Prime Minister Tony Abbott says he has not yet responded to the ABC’s apology regarding an offensive tweet broadcast on Monday night’s Q&A program, but says the broadcaster needs to take better control of the program.
Last night the program aired a tweet from an account that had as its handle an offensive reference to the PM.
The blunder prompted ABC managing director Mark Scott to send a personal apology via text message to Mr Abbott, saying he regretted any offence caused.
On Tuesday morning, Mr Abbott said he had not yet responded to the message, but hoped the ABC would begin to make the changes it promised after allowing a former terrorism suspect and convicted criminal into the live studio audience in May.
“I haven’t had a chance to respond to the text message that I had, because it’s been a very busy morning,” he said.
“I just hope that the ABC management get on and do what they said they were going to do with that program.
“I think it is a bit out of control and I think it’s important for the ABC not just to talk about tighter management structures, tighter management control on that particular program, but actually do it.
As the program aired on Monday night, New South Wales MP Fiona Scott tweeted: “What a disgraceful Twitter handle for @QandA to broadcast!”
Communications Minister Malcolm Turnbull personally phoned Mr Scott to complain and demand an apology.
“In what felt like a Groundhog Day moment yet again in the early hours of Tuesday, I spoke with Mark Scott about another unedifying incident at QandA,” a statement from Mr Turnbull’s office said.

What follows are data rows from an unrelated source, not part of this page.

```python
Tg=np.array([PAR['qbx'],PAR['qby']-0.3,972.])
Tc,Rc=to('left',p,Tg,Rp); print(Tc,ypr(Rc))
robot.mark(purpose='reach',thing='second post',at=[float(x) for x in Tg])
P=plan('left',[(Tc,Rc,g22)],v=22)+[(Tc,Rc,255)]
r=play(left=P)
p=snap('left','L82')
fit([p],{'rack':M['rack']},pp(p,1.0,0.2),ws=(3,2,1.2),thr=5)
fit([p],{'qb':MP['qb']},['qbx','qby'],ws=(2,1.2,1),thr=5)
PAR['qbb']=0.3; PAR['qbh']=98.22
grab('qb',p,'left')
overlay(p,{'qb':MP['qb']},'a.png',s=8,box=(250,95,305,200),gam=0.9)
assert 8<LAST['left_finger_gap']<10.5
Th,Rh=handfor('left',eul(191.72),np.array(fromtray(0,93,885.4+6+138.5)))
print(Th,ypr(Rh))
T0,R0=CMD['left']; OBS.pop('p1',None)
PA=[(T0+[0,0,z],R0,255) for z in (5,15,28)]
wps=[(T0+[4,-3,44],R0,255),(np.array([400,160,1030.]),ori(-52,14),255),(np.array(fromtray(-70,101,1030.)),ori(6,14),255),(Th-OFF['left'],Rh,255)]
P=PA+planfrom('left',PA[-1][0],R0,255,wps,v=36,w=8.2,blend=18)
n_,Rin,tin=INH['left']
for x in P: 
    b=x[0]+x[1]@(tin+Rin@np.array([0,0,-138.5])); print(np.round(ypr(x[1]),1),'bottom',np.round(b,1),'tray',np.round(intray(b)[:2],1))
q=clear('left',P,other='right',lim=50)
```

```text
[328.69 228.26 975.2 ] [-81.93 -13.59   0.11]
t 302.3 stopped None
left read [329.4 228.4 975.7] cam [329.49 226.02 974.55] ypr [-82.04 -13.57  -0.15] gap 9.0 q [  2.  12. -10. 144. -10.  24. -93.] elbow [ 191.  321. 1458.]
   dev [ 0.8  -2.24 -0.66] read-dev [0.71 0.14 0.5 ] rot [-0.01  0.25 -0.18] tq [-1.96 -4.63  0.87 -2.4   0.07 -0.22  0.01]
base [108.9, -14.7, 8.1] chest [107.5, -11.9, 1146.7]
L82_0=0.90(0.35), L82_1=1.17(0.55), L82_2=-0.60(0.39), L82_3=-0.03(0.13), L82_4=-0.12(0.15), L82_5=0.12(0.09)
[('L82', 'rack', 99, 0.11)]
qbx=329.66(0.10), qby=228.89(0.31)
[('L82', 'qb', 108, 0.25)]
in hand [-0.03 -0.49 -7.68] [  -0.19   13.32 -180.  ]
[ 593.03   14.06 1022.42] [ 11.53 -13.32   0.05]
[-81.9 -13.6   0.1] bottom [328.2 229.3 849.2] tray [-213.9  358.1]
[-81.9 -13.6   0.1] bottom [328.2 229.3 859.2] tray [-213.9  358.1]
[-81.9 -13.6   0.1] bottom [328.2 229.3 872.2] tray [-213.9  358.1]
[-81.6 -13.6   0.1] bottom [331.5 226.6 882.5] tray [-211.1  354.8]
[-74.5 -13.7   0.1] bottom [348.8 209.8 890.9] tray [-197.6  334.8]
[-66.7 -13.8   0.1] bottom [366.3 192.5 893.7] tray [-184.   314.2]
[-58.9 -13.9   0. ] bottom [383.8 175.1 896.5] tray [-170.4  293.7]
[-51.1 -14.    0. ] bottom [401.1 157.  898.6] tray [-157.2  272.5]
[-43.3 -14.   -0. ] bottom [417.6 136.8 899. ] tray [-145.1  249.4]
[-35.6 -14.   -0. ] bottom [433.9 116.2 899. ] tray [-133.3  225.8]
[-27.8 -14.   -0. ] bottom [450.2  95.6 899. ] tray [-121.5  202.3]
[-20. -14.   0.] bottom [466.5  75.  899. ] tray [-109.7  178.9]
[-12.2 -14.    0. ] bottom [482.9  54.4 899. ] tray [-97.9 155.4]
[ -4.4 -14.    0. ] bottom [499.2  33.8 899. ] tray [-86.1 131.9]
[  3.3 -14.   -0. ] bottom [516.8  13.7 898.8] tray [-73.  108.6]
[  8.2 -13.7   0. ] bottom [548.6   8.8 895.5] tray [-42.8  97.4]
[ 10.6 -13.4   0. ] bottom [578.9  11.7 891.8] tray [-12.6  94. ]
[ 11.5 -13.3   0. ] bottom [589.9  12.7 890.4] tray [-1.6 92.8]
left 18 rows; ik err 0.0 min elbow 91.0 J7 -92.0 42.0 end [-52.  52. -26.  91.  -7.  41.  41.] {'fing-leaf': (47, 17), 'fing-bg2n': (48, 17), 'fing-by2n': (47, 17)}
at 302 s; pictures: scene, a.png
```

“The tweet should obviously never have been put on the screen and the fact that it was underlines the need for better supervision of the program.
“I am assured by Mr Scott the offensive tweet will not appear in the replays of the program.
“The ABC should apologise to the Prime Minister and its viewers.”
Q&A‘s use of tweets is currently being examined as part of an audit of the program being led by television broadcasters Ray Martin and Shaun Brown.
The program dominated news earlier this year when it allowed former terrorism suspect Zaky Mallah into the audience to ask a question of the panel.
It prompted Mr Abbott to order his ministers to boycott Q&A until the program was moved into the ABC’s News and Current Affairs division, which the broadcaster has agreed to.